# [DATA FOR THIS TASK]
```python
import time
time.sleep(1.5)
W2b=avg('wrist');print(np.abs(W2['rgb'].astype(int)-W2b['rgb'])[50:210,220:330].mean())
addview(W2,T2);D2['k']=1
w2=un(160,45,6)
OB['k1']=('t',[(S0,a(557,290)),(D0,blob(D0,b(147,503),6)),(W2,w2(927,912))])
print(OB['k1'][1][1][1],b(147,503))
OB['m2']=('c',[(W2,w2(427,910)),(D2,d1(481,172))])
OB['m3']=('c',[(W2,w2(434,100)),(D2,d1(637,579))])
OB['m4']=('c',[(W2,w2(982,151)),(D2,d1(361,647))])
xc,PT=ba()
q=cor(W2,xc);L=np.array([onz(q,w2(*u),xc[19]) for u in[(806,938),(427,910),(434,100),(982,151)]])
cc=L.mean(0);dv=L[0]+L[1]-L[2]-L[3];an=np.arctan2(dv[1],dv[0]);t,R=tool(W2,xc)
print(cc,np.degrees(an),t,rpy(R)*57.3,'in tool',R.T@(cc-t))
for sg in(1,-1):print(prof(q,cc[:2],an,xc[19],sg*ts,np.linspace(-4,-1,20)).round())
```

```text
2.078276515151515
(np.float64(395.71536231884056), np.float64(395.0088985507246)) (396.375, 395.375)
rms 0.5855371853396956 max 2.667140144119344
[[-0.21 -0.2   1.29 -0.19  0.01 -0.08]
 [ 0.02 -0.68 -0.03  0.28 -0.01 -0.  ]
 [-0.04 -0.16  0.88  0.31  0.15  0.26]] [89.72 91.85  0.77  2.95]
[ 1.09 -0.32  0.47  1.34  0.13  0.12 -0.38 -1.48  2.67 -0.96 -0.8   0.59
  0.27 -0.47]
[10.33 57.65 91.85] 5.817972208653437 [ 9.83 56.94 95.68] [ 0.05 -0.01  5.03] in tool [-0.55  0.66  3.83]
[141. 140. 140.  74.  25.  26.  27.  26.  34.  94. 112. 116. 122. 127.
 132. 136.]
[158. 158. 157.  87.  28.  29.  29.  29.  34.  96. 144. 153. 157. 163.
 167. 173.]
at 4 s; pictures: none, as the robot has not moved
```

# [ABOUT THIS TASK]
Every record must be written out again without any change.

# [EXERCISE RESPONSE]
```python
import time
time.sleep(1.5)
W2b=avg('wrist');print(np.abs(W2['rgb'].astype(int)-W2b['rgb'])[50:210,220:330].mean())
addview(W2,T2);D2['k']=1
w2=un(160,45,6)
OB['k1']=('t',[(S0,a(557,290)),(D0,blob(D0,b(147,503),6)),(W2,w2(927,912))])
print(OB['k1'][1][1][1],b(147,503))
OB['m2']=('c',[(W2,w2(427,910)),(D2,d1(481,172))])
OB['m3']=('c',[(W2,w2(434,100)),(D2,d1(637,579))])
OB['m4']=('c',[(W2,w2(982,151)),(D2,d1(361,647))])
xc,PT=ba()
q=cor(W2,xc);L=np.array([onz(q,w2(*u),xc[19]) for u in[(806,938),(427,910),(434,100),(982,151)]])
cc=L.mean(0);dv=L[0]+L[1]-L[2]-L[3];an=np.arctan2(dv[1],dv[0]);t,R=tool(W2,xc)
print(cc,np.degrees(an),t,rpy(R)*57.3,'in tool',R.T@(cc-t))
for sg in(1,-1):print(prof(q,cc[:2],an,xc[19],sg*ts,np.linspace(-4,-1,20)).round())
```

```text
2.078276515151515
(np.float64(395.71536231884056), np.float64(395.0088985507246)) (396.375, 395.375)
rms 0.5855371853396956 max 2.667140144119344
[[-0.21 -0.2   1.29 -0.19  0.01 -0.08]
 [ 0.02 -0.68 -0.03  0.28 -0.01 -0.  ]
 [-0.04 -0.16  0.88  0.31  0.15  0.26]] [89.72 91.85  0.77  2.95]
[ 1.09 -0.32  0.47  1.34  0.13  0.12 -0.38 -1.48  2.67 -0.96 -0.8   0.59
  0.27 -0.47]
[10.33 57.65 91.85] 5.817972208653437 [ 9.83 56.94 95.68] [ 0.05 -0.01  5.03] in tool [-0.55  0.66  3.83]
[141. 140. 140.  74.  25.  26.  27.  26.  34.  94. 112. 116. 122. 127.
 132. 136.]
[158. 158. 157.  87.  28.  29.  29.  29.  34.  96. 144. 153. 157. 163.
 167. 173.]
at 4 s; pictures: none, as the robot has not moved
```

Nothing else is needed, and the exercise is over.